Gene flew to Hollywood in 1939 on the maiden transcontinental flight: somebody gave her a plaque when she got off the plane. She was handed over to the Fox publicity people to be given the starlet build-up: to be photographed at nightclubs, by the pool, on the beach, to be interviewed and profiled while they thought about changing her name and decided what ‘type’ she was – a Penny Singleton, a Deanna Durbin, it was important to look like somebody else. She began work on
The Return of Frank James
, with Henry Fonda; she spent night after night alone in the projection room after the shoot, watching films, trying to teach herself how to act.

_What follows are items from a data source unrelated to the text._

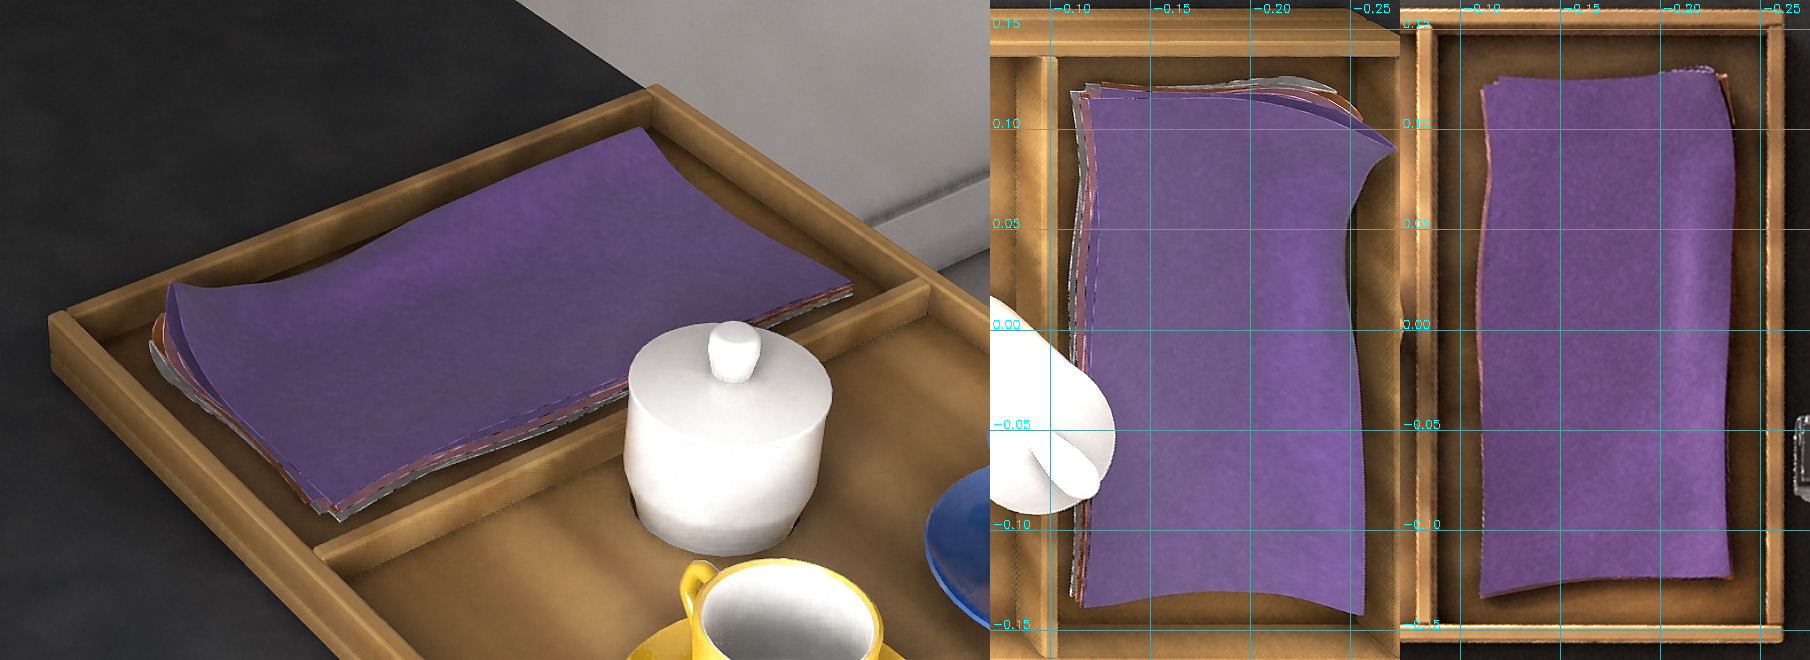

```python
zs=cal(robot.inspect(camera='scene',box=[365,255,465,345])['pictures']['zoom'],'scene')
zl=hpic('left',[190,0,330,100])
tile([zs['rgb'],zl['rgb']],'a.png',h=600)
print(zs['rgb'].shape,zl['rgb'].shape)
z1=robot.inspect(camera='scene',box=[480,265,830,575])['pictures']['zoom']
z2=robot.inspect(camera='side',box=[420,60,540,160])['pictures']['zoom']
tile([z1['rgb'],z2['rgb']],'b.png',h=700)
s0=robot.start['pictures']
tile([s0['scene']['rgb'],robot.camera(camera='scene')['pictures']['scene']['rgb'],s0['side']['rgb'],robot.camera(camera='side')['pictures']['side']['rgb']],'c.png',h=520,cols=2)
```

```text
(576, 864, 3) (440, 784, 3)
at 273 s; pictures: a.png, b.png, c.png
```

I spent the next few hours going through my discontinuous notes, trying to put them in chronological order. Reading over them made me sad; perhaps everyone’s life is sad when you know what will happen next. It seemed to me that in every atom of information – in every snippet of biography, in every publicity still – you could descry the whole trajectory of her life and the forces that would destroy her. Even when you went right back to the beginning, to when everything was full of promise and hope, they were there, like traps waiting to be sprung.

By twelve o’clock I was feeling quite fatigued. I put the notes back in the shoebox, pledging to return to them sooner rather than later, and went to see if Mrs P felt like rustling up some crumpets. On my way I passed Bel’s door again, and happened to pause there, to get my bearings, so to speak – only to find them talking about exactly the same thing as earlier on. Frank was on about his countess again, saying that she was very wealthy, and then stopping and coughing for a while, and then saying that she was easy-going morally and had married a man who wasn’t of noble birth, which seemed a bit rich coming from him. He appeared to have developed a speech impediment overnight; he stumbled over every second word and spoke in a maddening, leaden monotone. Bel got upset and started fretting about how she couldn’t sleep. She kept calling Frank ‘Uncle’, which I took to be some kind of odious pet name. She sounded odd, as if her voice were a borrowed dress that didn’t quite fit right.

‘Yes,’ Frank said. ‘Yes. You are quite right. It is dreadful. My God.’

‘Could you go a bit faster?’ she said.

‘Yes yes you’re quite right it’s –’

‘Stop, Frank, maybe we should go back a bit – how about my dear little child –’

‘All right… you’re not just a niece to me, you’re an angel, you’re – Bel, I can’t understand a word this bollocks is sayin, is he tryin to ride her or what? Cos like if he’s the uncle you wouldn’t think he should be tryin to, like, give her lengths.’

‘Oh for God’s sake,’ she said despairingly.

‘Unless,’ he mumbled to himself, ‘he was one of them uncles that’s just like married to her auntie, I s’pose then it’d be fair enough…’

‘Look, it doesn’t matter Frank, you just have to
read
it – oh, this is hopeless, I’m
never
going to get this right.’

She was teaching him to read, that was what it was!

‘Bel?’

‘What?’

The poor thing sounded quite exhausted and it wasn’t even lunchtime yet. Perhaps she was realizing that she’d bitten off more than she could chew.

‘I reckon if you were my niece, I’d want to give you lengths.’

There was a moment of outraged silence; I blushed at the door on her behalf.

‘… Give you a ride on the oul train, like…’

Oh, for shame! I was on the point of bursting in and rewarding his discourtesy with the back of my hand when – to my horror – I heard Bel burst into laughter: ‘Oh, you,’ she said, and there was a creaking of bedsprings. Suddenly I felt queasy; I beat a hasty retreat before things took a turn for the tactile.